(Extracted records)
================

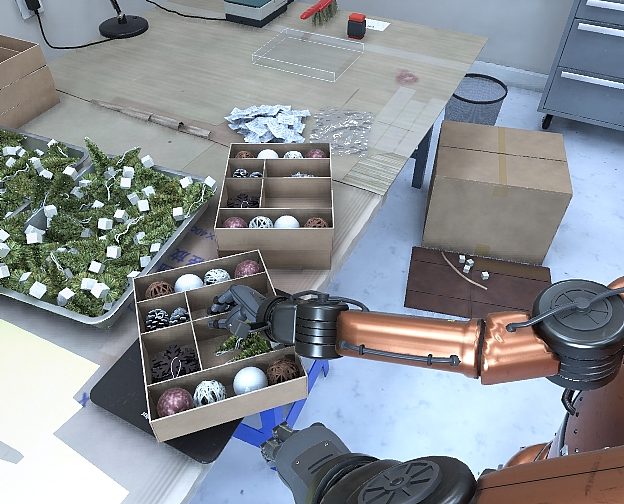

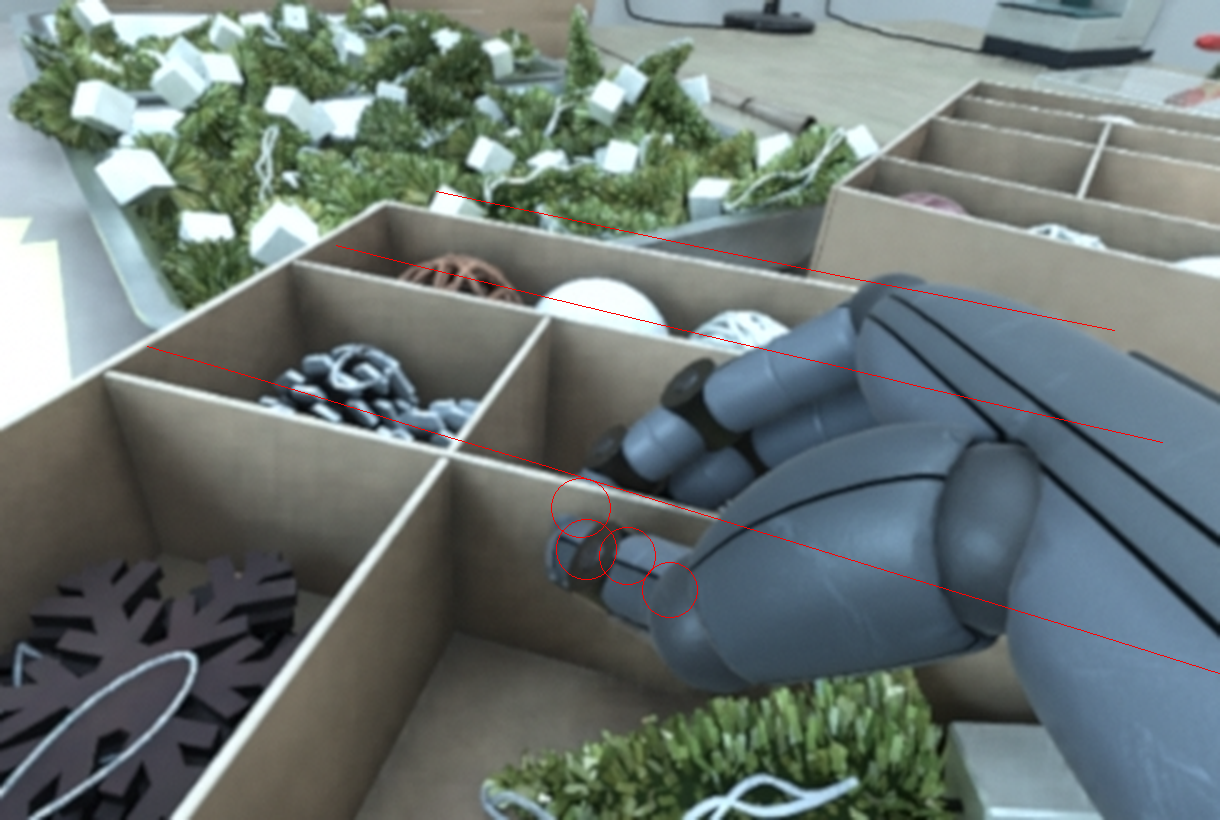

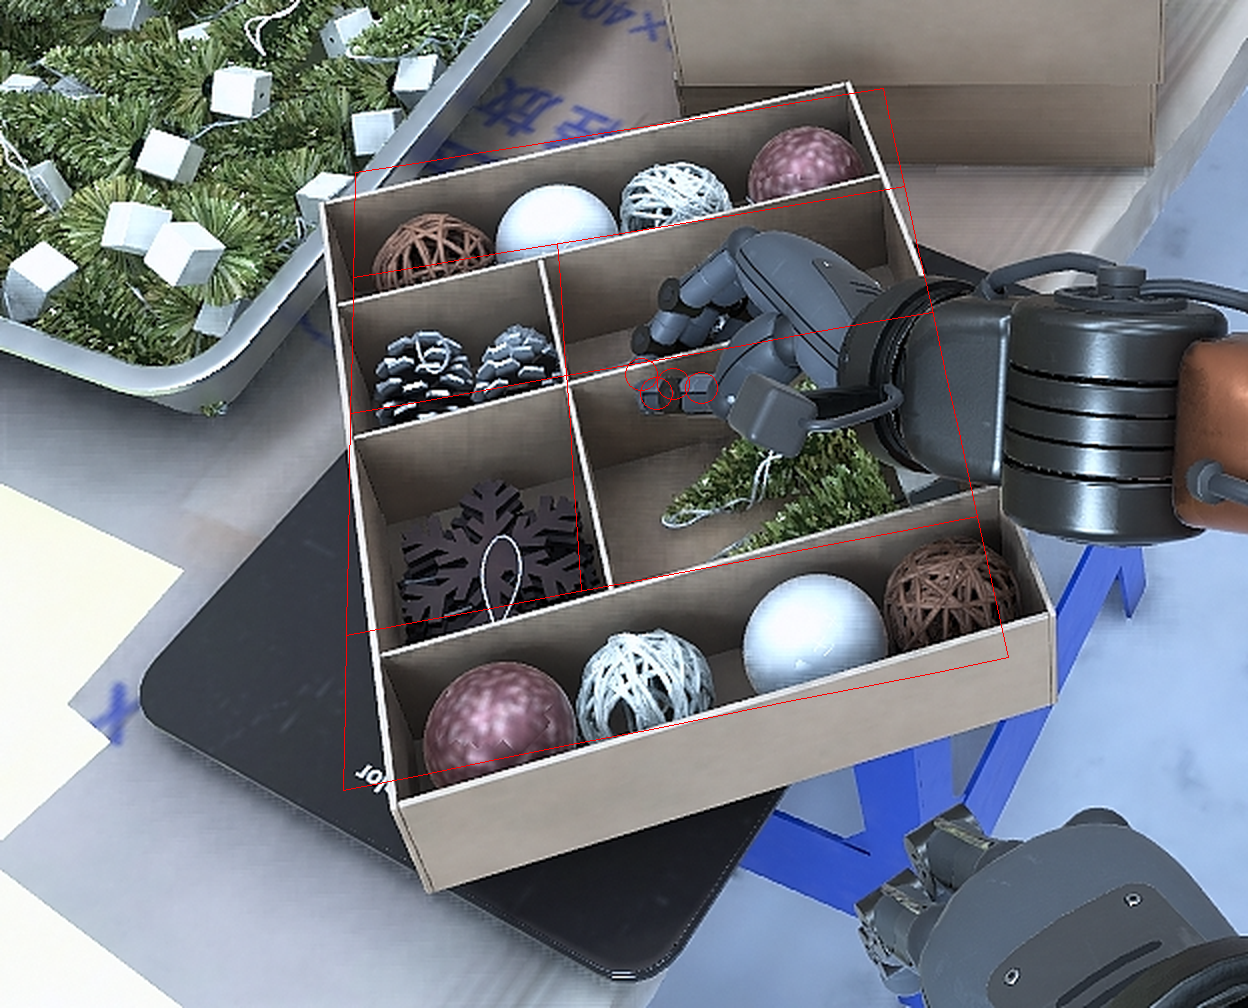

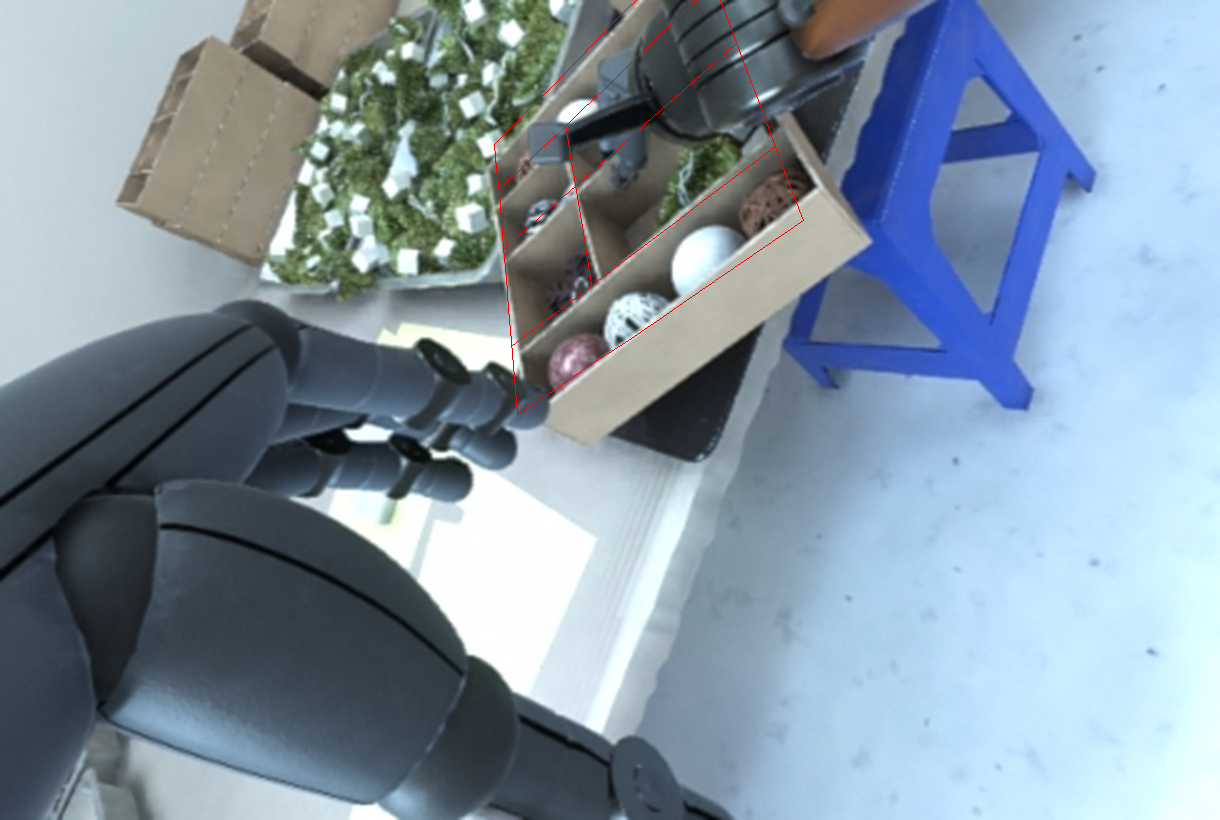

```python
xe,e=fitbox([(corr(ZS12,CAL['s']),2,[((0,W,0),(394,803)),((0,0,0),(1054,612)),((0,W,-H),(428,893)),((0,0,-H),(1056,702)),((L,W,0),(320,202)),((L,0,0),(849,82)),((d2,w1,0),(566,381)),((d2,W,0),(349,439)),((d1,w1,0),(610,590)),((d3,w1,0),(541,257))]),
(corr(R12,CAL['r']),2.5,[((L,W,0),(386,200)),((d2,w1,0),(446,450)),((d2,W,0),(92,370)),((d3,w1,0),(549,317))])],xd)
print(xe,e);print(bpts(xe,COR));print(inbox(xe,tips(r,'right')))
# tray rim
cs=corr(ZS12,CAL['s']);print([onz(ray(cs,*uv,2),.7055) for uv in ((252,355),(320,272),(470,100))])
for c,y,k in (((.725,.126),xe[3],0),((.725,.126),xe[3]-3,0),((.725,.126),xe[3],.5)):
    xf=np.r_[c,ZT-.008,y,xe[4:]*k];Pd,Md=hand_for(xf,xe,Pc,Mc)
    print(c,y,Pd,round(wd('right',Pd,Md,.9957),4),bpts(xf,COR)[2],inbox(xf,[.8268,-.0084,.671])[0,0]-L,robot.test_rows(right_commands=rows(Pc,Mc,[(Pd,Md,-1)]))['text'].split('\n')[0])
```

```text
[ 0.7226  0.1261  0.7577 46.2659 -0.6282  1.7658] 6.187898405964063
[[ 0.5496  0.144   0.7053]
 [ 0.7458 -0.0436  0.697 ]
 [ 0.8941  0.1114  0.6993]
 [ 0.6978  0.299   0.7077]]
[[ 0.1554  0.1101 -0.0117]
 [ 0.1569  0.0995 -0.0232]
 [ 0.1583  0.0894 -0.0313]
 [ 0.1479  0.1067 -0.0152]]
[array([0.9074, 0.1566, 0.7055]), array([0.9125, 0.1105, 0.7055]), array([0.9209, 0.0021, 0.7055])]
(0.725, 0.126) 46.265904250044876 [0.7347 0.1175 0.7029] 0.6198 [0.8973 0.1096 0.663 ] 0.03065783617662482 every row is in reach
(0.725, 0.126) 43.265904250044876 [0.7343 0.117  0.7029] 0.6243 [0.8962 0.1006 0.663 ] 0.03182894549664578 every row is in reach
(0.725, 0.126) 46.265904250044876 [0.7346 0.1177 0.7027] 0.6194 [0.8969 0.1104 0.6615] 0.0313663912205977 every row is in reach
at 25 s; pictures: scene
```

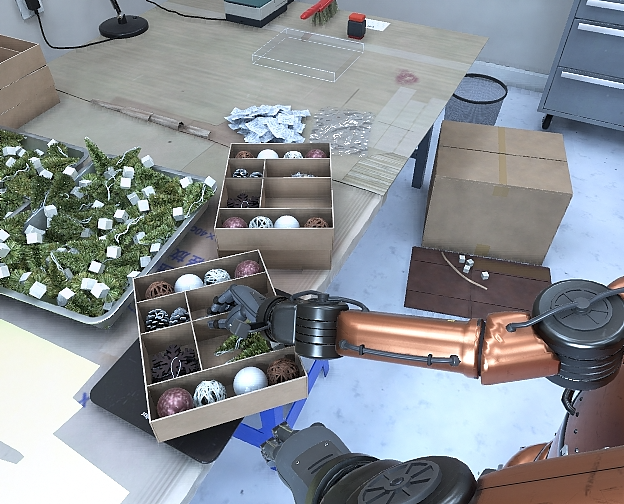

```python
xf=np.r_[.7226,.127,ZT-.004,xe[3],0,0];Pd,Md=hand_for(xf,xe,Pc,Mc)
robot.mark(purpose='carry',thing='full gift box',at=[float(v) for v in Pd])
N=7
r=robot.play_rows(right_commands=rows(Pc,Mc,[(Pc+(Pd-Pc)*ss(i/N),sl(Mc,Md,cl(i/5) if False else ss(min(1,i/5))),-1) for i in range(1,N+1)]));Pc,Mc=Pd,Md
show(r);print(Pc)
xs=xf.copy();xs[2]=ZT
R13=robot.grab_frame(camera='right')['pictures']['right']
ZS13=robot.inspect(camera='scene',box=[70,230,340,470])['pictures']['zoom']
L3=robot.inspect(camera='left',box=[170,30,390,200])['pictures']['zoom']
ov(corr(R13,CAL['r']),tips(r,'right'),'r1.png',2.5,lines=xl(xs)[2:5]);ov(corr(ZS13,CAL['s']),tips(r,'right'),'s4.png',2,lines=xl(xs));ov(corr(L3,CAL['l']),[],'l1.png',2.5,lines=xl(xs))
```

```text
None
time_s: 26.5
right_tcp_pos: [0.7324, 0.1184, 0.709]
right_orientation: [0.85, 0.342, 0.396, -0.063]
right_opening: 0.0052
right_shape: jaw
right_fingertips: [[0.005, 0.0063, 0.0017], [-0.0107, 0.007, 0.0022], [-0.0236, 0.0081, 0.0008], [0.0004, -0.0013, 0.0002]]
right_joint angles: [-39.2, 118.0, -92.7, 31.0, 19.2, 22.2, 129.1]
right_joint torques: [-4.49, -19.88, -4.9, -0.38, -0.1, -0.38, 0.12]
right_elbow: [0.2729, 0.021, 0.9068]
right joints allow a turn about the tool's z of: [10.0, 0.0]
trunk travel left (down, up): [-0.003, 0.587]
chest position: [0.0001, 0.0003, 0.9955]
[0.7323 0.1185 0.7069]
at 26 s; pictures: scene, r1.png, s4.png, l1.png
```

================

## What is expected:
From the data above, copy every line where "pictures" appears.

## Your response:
at 25 s; pictures: scene
R13=robot.grab_frame(camera='right')['pictures']['right']
ZS13=robot.inspect(camera='scene',box=[70,230,340,470])['pictures']['zoom']
L3=robot.inspect(camera='left',box=[170,30,390,200])['pictures']['zoom']
at 26 s; pictures: scene, r1.png, s4.png, l1.png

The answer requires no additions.